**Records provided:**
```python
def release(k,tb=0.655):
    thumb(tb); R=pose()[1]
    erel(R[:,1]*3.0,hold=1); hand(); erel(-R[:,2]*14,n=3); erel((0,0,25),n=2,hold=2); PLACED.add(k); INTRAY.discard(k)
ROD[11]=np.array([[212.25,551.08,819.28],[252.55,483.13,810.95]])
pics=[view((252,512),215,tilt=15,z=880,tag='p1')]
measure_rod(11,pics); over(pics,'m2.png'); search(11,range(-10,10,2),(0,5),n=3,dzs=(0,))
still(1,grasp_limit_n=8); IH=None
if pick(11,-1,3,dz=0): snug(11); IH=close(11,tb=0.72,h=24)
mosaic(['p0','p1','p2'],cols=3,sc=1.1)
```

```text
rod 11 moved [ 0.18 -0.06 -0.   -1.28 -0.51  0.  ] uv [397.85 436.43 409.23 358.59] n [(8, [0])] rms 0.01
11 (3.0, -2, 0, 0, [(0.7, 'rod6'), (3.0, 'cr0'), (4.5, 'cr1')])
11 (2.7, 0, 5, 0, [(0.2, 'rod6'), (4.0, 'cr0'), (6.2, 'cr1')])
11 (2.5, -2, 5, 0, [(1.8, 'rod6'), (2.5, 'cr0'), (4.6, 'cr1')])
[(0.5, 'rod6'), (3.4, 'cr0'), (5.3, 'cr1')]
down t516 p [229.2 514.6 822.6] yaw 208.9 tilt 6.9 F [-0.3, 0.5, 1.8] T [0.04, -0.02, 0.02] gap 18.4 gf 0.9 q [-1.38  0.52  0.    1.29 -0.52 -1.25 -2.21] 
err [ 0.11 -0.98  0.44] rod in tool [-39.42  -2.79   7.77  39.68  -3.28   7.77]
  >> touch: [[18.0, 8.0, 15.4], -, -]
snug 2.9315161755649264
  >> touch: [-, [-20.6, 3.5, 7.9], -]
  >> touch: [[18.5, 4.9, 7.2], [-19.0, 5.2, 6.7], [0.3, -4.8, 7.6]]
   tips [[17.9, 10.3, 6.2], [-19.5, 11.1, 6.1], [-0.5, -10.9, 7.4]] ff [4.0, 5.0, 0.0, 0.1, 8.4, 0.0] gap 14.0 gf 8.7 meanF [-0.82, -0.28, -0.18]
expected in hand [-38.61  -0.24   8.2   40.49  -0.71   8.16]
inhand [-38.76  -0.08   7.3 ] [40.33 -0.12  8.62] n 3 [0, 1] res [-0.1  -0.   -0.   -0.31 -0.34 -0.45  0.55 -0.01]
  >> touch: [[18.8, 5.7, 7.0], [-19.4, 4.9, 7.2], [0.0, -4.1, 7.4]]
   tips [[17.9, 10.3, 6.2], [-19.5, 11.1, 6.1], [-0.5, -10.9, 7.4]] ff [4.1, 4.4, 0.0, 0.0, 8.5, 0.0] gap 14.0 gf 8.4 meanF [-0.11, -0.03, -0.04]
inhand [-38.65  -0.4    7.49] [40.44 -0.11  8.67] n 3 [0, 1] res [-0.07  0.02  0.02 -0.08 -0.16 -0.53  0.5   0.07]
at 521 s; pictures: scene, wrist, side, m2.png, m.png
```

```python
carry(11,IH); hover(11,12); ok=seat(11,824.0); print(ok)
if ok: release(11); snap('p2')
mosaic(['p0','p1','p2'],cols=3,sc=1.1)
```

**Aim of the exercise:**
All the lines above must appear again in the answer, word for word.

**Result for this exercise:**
```python
def release(k,tb=0.655):
    thumb(tb); R=pose()[1]
    erel(R[:,1]*3.0,hold=1); hand(); erel(-R[:,2]*14,n=3); erel((0,0,25),n=2,hold=2); PLACED.add(k); INTRAY.discard(k)
ROD[11]=np.array([[212.25,551.08,819.28],[252.55,483.13,810.95]])
pics=[view((252,512),215,tilt=15,z=880,tag='p1')]
measure_rod(11,pics); over(pics,'m2.png'); search(11,range(-10,10,2),(0,5),n=3,dzs=(0,))
still(1,grasp_limit_n=8); IH=None
if pick(11,-1,3,dz=0): snug(11); IH=close(11,tb=0.72,h=24)
mosaic(['p0','p1','p2'],cols=3,sc=1.1)
```

```text
rod 11 moved [ 0.18 -0.06 -0.   -1.28 -0.51  0.  ] uv [397.85 436.43 409.23 358.59] n [(8, [0])] rms 0.01
11 (3.0, -2, 0, 0, [(0.7, 'rod6'), (3.0, 'cr0'), (4.5, 'cr1')])
11 (2.7, 0, 5, 0, [(0.2, 'rod6'), (4.0, 'cr0'), (6.2, 'cr1')])
11 (2.5, -2, 5, 0, [(1.8, 'rod6'), (2.5, 'cr0'), (4.6, 'cr1')])
[(0.5, 'rod6'), (3.4, 'cr0'), (5.3, 'cr1')]
down t516 p [229.2 514.6 822.6] yaw 208.9 tilt 6.9 F [-0.3, 0.5, 1.8] T [0.04, -0.02, 0.02] gap 18.4 gf 0.9 q [-1.38  0.52  0.    1.29 -0.52 -1.25 -2.21] 
err [ 0.11 -0.98  0.44] rod in tool [-39.42  -2.79   7.77  39.68  -3.28   7.77]
  >> touch: [[18.0, 8.0, 15.4], -, -]
snug 2.9315161755649264
  >> touch: [-, [-20.6, 3.5, 7.9], -]
  >> touch: [[18.5, 4.9, 7.2], [-19.0, 5.2, 6.7], [0.3, -4.8, 7.6]]
   tips [[17.9, 10.3, 6.2], [-19.5, 11.1, 6.1], [-0.5, -10.9, 7.4]] ff [4.0, 5.0, 0.0, 0.1, 8.4, 0.0] gap 14.0 gf 8.7 meanF [-0.82, -0.28, -0.18]
expected in hand [-38.61  -0.24   8.2   40.49  -0.71   8.16]
inhand [-38.76  -0.08   7.3 ] [40.33 -0.12  8.62] n 3 [0, 1] res [-0.1  -0.   -0.   -0.31 -0.34 -0.45  0.55 -0.01]
  >> touch: [[18.8, 5.7, 7.0], [-19.4, 4.9, 7.2], [0.0, -4.1, 7.4]]
   tips [[17.9, 10.3, 6.2], [-19.5, 11.1, 6.1], [-0.5, -10.9, 7.4]] ff [4.1, 4.4, 0.0, 0.0, 8.5, 0.0] gap 14.0 gf 8.4 meanF [-0.11, -0.03, -0.04]
inhand [-38.65  -0.4    7.49] [40.44 -0.11  8.67] n 3 [0, 1] res [-0.07  0.02  0.02 -0.08 -0.16 -0.53  0.5   0.07]
at 521 s; pictures: scene, wrist, side, m2.png, m.png
```

```python
carry(11,IH); hover(11,12); ok=seat(11,824.0); print(ok)
if ok: release(11); snap('p2')
mosaic(['p0','p1','p2'],cols=3,sc=1.1)
```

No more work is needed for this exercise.